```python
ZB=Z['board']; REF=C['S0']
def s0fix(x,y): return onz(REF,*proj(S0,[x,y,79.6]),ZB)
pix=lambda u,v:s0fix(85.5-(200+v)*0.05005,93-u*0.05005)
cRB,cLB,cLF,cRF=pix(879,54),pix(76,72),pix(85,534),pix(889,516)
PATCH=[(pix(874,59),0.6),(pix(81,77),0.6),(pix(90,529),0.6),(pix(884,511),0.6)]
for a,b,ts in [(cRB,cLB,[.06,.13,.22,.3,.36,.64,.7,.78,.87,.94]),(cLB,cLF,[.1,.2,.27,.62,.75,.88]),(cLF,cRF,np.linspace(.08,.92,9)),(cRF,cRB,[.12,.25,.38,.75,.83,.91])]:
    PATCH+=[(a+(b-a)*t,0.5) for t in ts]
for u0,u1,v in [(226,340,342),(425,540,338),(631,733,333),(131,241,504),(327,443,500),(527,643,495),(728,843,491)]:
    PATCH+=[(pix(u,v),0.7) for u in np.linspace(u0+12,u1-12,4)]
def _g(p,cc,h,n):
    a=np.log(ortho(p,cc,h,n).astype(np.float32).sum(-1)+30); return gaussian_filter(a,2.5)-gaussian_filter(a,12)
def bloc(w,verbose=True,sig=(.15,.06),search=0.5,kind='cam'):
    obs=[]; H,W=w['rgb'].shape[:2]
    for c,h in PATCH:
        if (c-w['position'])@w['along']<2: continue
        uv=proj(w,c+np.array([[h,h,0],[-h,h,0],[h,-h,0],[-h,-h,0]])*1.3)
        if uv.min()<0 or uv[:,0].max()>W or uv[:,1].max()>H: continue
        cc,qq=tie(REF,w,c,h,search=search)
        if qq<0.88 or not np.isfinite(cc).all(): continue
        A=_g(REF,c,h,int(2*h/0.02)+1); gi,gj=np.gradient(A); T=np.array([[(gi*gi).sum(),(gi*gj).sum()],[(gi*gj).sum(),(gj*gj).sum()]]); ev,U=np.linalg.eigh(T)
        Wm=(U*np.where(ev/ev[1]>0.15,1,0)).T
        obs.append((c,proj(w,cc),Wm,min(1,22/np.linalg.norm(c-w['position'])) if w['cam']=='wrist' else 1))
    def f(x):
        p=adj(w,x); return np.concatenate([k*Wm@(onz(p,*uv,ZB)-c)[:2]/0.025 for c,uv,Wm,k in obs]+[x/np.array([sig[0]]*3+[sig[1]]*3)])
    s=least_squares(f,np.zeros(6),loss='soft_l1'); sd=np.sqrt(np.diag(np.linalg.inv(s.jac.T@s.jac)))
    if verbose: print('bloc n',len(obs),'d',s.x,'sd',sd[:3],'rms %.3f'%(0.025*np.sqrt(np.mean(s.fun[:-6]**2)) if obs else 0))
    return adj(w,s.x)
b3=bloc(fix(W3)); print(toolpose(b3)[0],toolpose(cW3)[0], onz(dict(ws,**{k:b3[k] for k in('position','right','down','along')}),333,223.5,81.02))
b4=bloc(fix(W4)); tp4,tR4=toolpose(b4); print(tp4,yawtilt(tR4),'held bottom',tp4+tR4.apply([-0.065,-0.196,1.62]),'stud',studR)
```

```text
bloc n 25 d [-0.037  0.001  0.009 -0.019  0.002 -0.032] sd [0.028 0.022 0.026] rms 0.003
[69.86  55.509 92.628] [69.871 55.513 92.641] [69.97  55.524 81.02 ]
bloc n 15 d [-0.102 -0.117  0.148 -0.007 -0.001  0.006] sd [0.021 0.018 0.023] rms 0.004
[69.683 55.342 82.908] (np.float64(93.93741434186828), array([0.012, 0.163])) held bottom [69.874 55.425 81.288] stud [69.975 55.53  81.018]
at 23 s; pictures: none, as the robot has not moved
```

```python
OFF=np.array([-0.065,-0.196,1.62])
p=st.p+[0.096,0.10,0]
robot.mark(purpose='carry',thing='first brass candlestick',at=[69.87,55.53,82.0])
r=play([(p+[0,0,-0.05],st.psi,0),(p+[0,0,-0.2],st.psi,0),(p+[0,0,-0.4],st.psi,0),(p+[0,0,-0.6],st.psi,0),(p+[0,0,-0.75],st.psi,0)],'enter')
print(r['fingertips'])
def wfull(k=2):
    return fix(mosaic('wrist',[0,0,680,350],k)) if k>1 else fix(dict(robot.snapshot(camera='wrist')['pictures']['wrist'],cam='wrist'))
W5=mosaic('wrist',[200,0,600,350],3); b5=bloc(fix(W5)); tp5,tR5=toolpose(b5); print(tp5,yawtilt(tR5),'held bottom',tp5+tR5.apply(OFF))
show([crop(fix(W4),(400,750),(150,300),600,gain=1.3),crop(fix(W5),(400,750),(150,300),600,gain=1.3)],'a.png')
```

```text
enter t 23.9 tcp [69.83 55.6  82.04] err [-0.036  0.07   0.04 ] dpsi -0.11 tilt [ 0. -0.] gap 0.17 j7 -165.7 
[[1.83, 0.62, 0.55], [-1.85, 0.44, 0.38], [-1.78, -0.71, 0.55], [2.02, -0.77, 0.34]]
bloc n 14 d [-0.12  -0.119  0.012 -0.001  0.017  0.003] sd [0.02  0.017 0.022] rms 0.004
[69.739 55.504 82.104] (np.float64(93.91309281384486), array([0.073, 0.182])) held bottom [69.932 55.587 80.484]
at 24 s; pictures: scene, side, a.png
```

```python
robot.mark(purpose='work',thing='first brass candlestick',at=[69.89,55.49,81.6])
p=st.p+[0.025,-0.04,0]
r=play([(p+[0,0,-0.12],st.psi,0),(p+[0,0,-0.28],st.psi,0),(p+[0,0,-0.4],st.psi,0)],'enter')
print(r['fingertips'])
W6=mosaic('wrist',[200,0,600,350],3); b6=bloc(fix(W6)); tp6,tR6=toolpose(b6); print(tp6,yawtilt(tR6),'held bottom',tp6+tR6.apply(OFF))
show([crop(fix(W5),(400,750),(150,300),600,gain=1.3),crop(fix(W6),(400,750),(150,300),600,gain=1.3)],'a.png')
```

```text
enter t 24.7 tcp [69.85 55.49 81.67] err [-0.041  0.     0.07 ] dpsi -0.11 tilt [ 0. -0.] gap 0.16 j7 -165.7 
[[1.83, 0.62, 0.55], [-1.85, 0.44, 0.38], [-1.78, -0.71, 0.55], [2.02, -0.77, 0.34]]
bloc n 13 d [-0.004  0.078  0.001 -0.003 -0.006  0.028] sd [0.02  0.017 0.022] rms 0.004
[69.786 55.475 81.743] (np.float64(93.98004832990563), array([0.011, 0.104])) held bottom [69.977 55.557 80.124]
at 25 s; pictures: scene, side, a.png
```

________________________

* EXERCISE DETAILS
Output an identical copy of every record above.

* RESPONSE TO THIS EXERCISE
```python
ZB=Z['board']; REF=C['S0']
def s0fix(x,y): return onz(REF,*proj(S0,[x,y,79.6]),ZB)
pix=lambda u,v:s0fix(85.5-(200+v)*0.05005,93-u*0.05005)
cRB,cLB,cLF,cRF=pix(879,54),pix(76,72),pix(85,534),pix(889,516)
PATCH=[(pix(874,59),0.6),(pix(81,77),0.6),(pix(90,529),0.6),(pix(884,511),0.6)]
for a,b,ts in [(cRB,cLB,[.06,.13,.22,.3,.36,.64,.7,.78,.87,.94]),(cLB,cLF,[.1,.2,.27,.62,.75,.88]),(cLF,cRF,np.linspace(.08,.92,9)),(cRF,cRB,[.12,.25,.38,.75,.83,.91])]:
    PATCH+=[(a+(b-a)*t,0.5) for t in ts]
for u0,u1,v in [(226,340,342),(425,540,338),(631,733,333),(131,241,504),(327,443,500),(527,643,495),(728,843,491)]:
    PATCH+=[(pix(u,v),0.7) for u in np.linspace(u0+12,u1-12,4)]
def _g(p,cc,h,n):
    a=np.log(ortho(p,cc,h,n).astype(np.float32).sum(-1)+30); return gaussian_filter(a,2.5)-gaussian_filter(a,12)
def bloc(w,verbose=True,sig=(.15,.06),search=0.5,kind='cam'):
    obs=[]; H,W=w['rgb'].shape[:2]
    for c,h in PATCH:
        if (c-w['position'])@w['along']<2: continue
        uv=proj(w,c+np.array([[h,h,0],[-h,h,0],[h,-h,0],[-h,-h,0]])*1.3)
        if uv.min()<0 or uv[:,0].max()>W or uv[:,1].max()>H: continue
        cc,qq=tie(REF,w,c,h,search=search)
        if qq<0.88 or not np.isfinite(cc).all(): continue
        A=_g(REF,c,h,int(2*h/0.02)+1); gi,gj=np.gradient(A); T=np.array([[(gi*gi).sum(),(gi*gj).sum()],[(gi*gj).sum(),(gj*gj).sum()]]); ev,U=np.linalg.eigh(T)
        Wm=(U*np.where(ev/ev[1]>0.15,1,0)).T
        obs.append((c,proj(w,cc),Wm,min(1,22/np.linalg.norm(c-w['position'])) if w['cam']=='wrist' else 1))
    def f(x):
        p=adj(w,x); return np.concatenate([k*Wm@(onz(p,*uv,ZB)-c)[:2]/0.025 for c,uv,Wm,k in obs]+[x/np.array([sig[0]]*3+[sig[1]]*3)])
    s=least_squares(f,np.zeros(6),loss='soft_l1'); sd=np.sqrt(np.diag(np.linalg.inv(s.jac.T@s.jac)))
    if verbose: print('bloc n',len(obs),'d',s.x,'sd',sd[:3],'rms %.3f'%(0.025*np.sqrt(np.mean(s.fun[:-6]**2)) if obs else 0))
    return adj(w,s.x)
b3=bloc(fix(W3)); print(toolpose(b3)[0],toolpose(cW3)[0], onz(dict(ws,**{k:b3[k] for k in('position','right','down','along')}),333,223.5,81.02))
b4=bloc(fix(W4)); tp4,tR4=toolpose(b4); print(tp4,yawtilt(tR4),'held bottom',tp4+tR4.apply([-0.065,-0.196,1.62]),'stud',studR)
```

```text
bloc n 25 d [-0.037  0.001  0.009 -0.019  0.002 -0.032] sd [0.028 0.022 0.026] rms 0.003
[69.86  55.509 92.628] [69.871 55.513 92.641] [69.97  55.524 81.02 ]
bloc n 15 d [-0.102 -0.117  0.148 -0.007 -0.001  0.006] sd [0.021 0.018 0.023] rms 0.004
[69.683 55.342 82.908] (np.float64(93.93741434186828), array([0.012, 0.163])) held bottom [69.874 55.425 81.288] stud [69.975 55.53  81.018]
at 23 s; pictures: none, as the robot has not moved
```

```python
OFF=np.array([-0.065,-0.196,1.62])
p=st.p+[0.096,0.10,0]
robot.mark(purpose='carry',thing='first brass candlestick',at=[69.87,55.53,82.0])
r=play([(p+[0,0,-0.05],st.psi,0),(p+[0,0,-0.2],st.psi,0),(p+[0,0,-0.4],st.psi,0),(p+[0,0,-0.6],st.psi,0),(p+[0,0,-0.75],st.psi,0)],'enter')
print(r['fingertips'])
def wfull(k=2):
    return fix(mosaic('wrist',[0,0,680,350],k)) if k>1 else fix(dict(robot.snapshot(camera='wrist')['pictures']['wrist'],cam='wrist'))
W5=mosaic('wrist',[200,0,600,350],3); b5=bloc(fix(W5)); tp5,tR5=toolpose(b5); print(tp5,yawtilt(tR5),'held bottom',tp5+tR5.apply(OFF))
show([crop(fix(W4),(400,750),(150,300),600,gain=1.3),crop(fix(W5),(400,750),(150,300),600,gain=1.3)],'a.png')
```

```text
enter t 23.9 tcp [69.83 55.6  82.04] err [-0.036  0.07   0.04 ] dpsi -0.11 tilt [ 0. -0.] gap 0.17 j7 -165.7 
[[1.83, 0.62, 0.55], [-1.85, 0.44, 0.38], [-1.78, -0.71, 0.55], [2.02, -0.77, 0.34]]
bloc n 14 d [-0.12  -0.119  0.012 -0.001  0.017  0.003] sd [0.02  0.017 0.022] rms 0.004
[69.739 55.504 82.104] (np.float64(93.91309281384486), array([0.073, 0.182])) held bottom [69.932 55.587 80.484]
at 24 s; pictures: scene, side, a.png
```

```python
robot.mark(purpose='work',thing='first brass candlestick',at=[69.89,55.49,81.6])
p=st.p+[0.025,-0.04,0]
r=play([(p+[0,0,-0.12],st.psi,0),(p+[0,0,-0.28],st.psi,0),(p+[0,0,-0.4],st.psi,0)],'enter')
print(r['fingertips'])
W6=mosaic('wrist',[200,0,600,350],3); b6=bloc(fix(W6)); tp6,tR6=toolpose(b6); print(tp6,yawtilt(tR6),'held bottom',tp6+tR6.apply(OFF))
show([crop(fix(W5),(400,750),(150,300),600,gain=1.3),crop(fix(W6),(400,750),(150,300),600,gain=1.3)],'a.png')
```

```text
enter t 24.7 tcp [69.85 55.49 81.67] err [-0.041  0.     0.07 ] dpsi -0.11 tilt [ 0. -0.] gap 0.16 j7 -165.7 
[[1.83, 0.62, 0.55], [-1.85, 0.44, 0.38], [-1.78, -0.71, 0.55], [2.02, -0.77, 0.34]]
bloc n 13 d [-0.004  0.078  0.001 -0.003 -0.006  0.028] sd [0.02  0.017 0.022] rms 0.004
[69.786 55.475 81.743] (np.float64(93.98004832990563), array([0.011, 0.104])) held bottom [69.977 55.557 80.124]
at 25 s; pictures: scene, side, a.png
```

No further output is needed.